Flow Cytometry Sample Preparation

Optimize your flow cytometry results with our sample preparation steps for flow cytometry experiments.

Flow cytometry sample preparation

As in any antibody-based technique, biological samples require preparation prior to staining and analysis. Cells require disassociation and are often fixed and permeabilized when analyzing cytoplasmic and nuclear proteins. Samples need to be washed after staining to remove any excess of unbound fluorescent reagents. Please refer to our experimental workflow (Figure 4) and sample preparation table (Table 3).

Figure 4. Experimental workflow for analyzing protein targets in flow cytometry

 

Table 3. Sample preparation steps in flow cytometry experiments.

Sample preparation step Description and tips
Cell dissociation
  • Adherent cells need to be detached prior to flow cytometry analysis using detaching agents, e.g., trypsin. Milder enzymes are frequently used for cell detachment in order to preserve plasma membrane receptors if they are a subject of analysis.
  • Use appropriate buffers to prevent cell clumping – avoid calcium and magnesium salts. If they are present, a chelating agent, e.g., EDTA, can be added to samples.
  • Tissue samples require more stringent disassociation methods – either mechanical or enzymatic (e.g., trypsin, collagenase).
Fixation
  • Advantageous for sample preservation but can increase autofluorescence levels.
  • Two types of fixatives available: alcohols (methanol or ethanol) and aldehydes (formaldehyde or glutaraldehyde).
Permeabilization
  • Necessary for staining of intracellular proteins.
  • Mild detergents, such as saponin or digitonin, are used for analysis of cytoplasmic proteins.
  • Harsher detergents, e.g., Triton X-100 or NP-40, need to be used for analysis of nuclear proteins to ensure permeability of both the plasma membrane and the nuclear envelope.
Incubation with fluorophores, dyes, or antibodies
  • Optimization of used concentrations needed to achieve best signal to noise ratio and to reduce non-specific binding.
  • Choice of dyes influences other steps (e.g., compatibility with used fixatives).
  • Careful design needed for multicolor analyses (see section 4).
Washing
  • It is necessary to remove remnants of fixatives, permeabilization agents, and unbound fluorophores.

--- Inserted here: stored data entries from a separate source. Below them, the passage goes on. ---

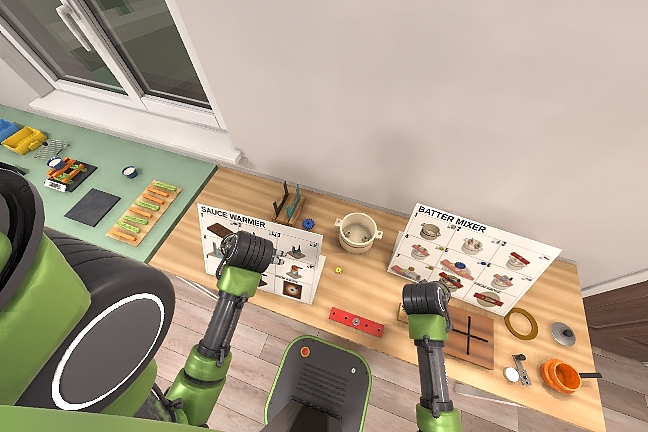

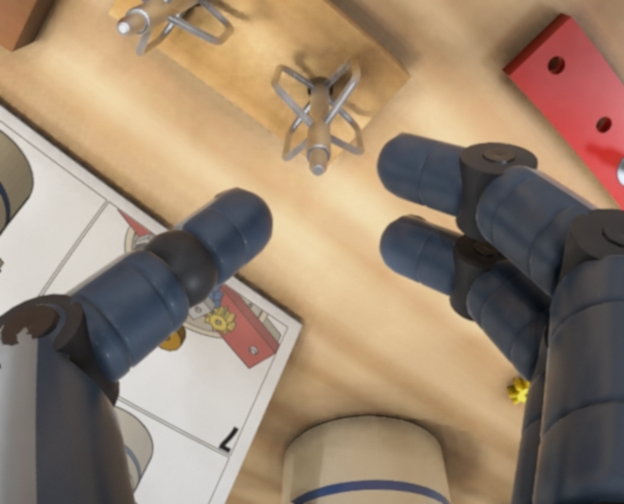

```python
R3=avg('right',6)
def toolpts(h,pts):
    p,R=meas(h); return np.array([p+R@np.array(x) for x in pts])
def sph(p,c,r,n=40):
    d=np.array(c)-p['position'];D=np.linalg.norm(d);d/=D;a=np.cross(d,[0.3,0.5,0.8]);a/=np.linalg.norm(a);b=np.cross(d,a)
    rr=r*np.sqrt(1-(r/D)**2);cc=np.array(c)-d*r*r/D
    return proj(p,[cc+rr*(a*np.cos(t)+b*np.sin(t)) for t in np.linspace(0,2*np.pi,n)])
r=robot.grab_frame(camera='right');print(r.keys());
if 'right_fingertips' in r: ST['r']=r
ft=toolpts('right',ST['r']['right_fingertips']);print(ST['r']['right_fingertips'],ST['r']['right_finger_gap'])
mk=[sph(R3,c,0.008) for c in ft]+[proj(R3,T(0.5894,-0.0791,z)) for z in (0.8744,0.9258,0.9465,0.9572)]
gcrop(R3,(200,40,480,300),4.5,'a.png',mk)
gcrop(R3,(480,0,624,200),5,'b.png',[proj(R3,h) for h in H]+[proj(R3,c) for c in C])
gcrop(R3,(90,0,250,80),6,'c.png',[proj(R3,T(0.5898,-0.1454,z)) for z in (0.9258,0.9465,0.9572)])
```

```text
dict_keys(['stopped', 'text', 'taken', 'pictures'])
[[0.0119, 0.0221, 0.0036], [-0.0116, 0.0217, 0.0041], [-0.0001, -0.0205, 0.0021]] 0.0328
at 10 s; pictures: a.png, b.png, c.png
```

The proper execution of sample preparation steps helps to reduce noise and ensure good-quality data are obtained. The presence of many dead cells, cell clumps, and high cell autofluorescence can usually be avoided. For example, the presence of dead cells can be spotted by analyzing FSC vs SSC plots – dead cells have low FSC and high SSC compared to live cells. It is good practice to include viability dyes in experiments as this provides a definite method of excluding dead cells from analysis. Dead cells are particularly sticky to antibodies and can therefore significantly influence and falsify results if they are not excluded.

It is also important to optimize the dilutions of antibodies and other probes used for staining. This not only allows the saving of reagents but also reduces the background from non-specific binding. The correct dilution depends on the antibody affinity to the target and target abundance. Very high dilutions are recommended for abundant targets. As seen in Figure 5, it is possible to easily discriminate between CD4-positive and CD4-negative lymphocytes stained with even very high dilutions of the anti-CD4 antibody.

Figure 5. Dilution of antibodies for sample staining in flow cytometry.

1X10^6 human peripheral blood lymphocytes were surface-stained with APC-Mouse IgG2b isotype control (1) or APC-Anti-Human CD4 (APC-65134, clone OKT4) using 2-fold serial dilutions (2-10). Samples were not fixed.